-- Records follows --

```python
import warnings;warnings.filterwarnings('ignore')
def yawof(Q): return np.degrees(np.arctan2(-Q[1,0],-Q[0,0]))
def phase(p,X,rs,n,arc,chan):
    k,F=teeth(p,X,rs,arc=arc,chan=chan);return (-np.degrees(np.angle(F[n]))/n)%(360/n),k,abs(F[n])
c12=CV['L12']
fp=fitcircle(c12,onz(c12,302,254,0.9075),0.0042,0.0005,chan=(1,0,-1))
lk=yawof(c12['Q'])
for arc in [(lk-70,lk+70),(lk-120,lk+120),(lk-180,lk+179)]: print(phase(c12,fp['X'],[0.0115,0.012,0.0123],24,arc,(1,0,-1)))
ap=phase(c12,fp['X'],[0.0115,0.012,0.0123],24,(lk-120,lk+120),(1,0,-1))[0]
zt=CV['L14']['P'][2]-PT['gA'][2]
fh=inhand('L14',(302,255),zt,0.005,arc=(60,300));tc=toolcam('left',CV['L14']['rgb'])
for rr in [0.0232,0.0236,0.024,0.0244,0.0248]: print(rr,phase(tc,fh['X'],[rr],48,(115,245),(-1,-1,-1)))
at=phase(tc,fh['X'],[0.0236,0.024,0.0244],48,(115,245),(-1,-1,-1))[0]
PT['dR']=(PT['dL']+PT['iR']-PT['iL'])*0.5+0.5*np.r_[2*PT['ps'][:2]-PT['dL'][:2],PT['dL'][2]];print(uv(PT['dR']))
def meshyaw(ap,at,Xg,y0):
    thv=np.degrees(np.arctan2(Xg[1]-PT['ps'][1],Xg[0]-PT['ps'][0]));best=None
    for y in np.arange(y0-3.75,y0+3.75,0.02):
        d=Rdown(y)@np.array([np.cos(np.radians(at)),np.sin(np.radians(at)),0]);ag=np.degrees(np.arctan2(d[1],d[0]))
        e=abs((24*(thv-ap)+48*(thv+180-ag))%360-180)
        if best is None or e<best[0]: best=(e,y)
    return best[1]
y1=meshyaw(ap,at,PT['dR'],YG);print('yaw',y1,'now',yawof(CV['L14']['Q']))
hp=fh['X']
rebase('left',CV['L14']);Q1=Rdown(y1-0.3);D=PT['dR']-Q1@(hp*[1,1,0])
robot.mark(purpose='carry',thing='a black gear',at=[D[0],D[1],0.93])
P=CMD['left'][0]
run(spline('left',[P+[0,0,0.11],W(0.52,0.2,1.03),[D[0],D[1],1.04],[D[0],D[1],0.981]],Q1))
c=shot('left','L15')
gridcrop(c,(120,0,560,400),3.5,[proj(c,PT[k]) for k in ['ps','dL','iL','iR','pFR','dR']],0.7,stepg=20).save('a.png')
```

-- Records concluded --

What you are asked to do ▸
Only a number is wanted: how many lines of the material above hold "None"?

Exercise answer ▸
2